An ordinary person could not accomplish what Marilyn duBrisk accomplishes. Outreach Artist-in Residence at Tusculum College for the past six years, Marilyn directs or coordinates more that a dozen programs that serve not only Greeneville city schools, but also the under-served rural areas of Greene county. Her international performing and teaching credentials exhibit this same high level of accomplishment. She received diplomas from the Imperial society of Teachers of Dance and from the Royal Academy of Dramatic Arts and has studied and worked on four continents.

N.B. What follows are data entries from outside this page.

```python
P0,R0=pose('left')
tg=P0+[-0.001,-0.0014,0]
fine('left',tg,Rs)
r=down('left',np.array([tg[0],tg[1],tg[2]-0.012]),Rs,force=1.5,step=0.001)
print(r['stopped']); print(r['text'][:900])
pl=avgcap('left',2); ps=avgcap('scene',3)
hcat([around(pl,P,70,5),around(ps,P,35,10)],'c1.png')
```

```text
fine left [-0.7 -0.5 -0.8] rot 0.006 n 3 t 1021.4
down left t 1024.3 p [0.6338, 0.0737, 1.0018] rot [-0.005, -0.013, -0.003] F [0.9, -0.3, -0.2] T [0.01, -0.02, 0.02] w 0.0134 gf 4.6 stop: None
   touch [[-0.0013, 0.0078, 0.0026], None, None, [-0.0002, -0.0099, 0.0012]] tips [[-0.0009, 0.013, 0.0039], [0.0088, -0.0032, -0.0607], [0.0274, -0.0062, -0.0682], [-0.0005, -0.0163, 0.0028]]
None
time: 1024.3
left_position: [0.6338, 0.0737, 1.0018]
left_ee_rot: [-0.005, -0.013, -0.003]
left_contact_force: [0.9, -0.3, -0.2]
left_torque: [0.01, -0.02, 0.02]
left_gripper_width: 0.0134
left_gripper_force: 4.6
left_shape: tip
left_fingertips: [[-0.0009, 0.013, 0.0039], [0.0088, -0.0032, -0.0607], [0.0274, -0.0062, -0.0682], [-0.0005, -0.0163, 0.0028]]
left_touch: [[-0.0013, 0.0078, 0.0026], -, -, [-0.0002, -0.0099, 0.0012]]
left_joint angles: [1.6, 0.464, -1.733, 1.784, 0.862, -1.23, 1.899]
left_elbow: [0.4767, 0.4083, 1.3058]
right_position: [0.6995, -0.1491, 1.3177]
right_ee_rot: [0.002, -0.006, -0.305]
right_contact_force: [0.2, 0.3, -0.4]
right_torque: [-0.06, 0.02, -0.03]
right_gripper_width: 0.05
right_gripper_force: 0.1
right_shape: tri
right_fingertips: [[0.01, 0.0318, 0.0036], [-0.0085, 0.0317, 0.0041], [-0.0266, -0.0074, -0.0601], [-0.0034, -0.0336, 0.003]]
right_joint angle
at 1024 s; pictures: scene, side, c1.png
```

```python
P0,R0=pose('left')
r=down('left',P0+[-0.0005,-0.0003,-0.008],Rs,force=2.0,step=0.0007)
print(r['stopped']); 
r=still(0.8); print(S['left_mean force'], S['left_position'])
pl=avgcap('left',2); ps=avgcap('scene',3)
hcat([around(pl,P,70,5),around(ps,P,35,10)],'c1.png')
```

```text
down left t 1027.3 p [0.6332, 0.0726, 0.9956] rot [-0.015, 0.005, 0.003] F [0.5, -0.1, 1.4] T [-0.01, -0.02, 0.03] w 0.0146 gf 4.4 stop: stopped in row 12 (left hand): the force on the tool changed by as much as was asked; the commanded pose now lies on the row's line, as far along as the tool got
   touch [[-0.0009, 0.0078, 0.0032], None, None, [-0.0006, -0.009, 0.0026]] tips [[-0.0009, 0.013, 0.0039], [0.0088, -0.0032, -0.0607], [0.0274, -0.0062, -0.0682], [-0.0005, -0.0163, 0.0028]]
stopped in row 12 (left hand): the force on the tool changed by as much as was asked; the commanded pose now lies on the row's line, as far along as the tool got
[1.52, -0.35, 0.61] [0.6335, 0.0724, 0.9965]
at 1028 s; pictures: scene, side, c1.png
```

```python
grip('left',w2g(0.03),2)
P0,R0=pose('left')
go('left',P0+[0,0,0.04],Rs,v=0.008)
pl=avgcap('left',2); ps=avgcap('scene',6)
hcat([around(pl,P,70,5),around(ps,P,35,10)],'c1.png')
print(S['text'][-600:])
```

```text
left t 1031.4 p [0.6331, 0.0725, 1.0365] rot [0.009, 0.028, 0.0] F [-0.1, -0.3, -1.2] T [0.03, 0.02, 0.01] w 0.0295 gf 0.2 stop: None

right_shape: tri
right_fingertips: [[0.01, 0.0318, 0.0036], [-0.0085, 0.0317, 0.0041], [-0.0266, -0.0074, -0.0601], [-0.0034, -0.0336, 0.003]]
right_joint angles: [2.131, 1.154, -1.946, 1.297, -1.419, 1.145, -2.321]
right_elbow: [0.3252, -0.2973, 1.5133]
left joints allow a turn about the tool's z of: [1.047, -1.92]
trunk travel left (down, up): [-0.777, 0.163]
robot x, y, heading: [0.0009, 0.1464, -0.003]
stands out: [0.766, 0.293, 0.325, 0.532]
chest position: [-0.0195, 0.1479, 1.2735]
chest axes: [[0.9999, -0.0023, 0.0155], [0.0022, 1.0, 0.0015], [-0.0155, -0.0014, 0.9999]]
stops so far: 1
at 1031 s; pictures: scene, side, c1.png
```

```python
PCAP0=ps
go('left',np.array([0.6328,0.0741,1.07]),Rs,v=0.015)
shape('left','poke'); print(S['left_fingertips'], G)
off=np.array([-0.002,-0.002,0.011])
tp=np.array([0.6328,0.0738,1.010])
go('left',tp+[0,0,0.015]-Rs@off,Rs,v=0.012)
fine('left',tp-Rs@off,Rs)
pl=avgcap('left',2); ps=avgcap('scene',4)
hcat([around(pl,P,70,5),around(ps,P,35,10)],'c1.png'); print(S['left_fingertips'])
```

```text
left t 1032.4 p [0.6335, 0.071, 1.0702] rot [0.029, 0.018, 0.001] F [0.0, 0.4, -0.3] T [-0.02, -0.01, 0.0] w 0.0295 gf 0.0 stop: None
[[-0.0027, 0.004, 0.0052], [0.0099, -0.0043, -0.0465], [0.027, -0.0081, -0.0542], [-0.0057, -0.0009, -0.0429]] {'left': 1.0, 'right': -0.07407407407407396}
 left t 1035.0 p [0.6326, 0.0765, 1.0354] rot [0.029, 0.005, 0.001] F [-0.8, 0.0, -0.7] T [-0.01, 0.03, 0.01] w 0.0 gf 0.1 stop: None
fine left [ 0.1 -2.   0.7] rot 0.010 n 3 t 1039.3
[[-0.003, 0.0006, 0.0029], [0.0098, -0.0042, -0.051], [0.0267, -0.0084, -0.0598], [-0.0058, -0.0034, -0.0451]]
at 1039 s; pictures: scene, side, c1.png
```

Prior to coming to Tusculum College in 1992, she was Artist-in Residence for the Greeneville City School system where her performing arts organizational pattern and gift for acronyms emerged in East Tennessee in 1986 with GLAWPIGT (pronounced “Glaw-pig-it,” Great Literature Alive, Well, Playing in Greeneville, Tennessee. This group of forty students in grades 3-12 meets weekly to share literature and learn presentation techniques. GLAWPIGT has performed for the Tennessee Arts Academy and the National Council for the Arts in Washington, D.C.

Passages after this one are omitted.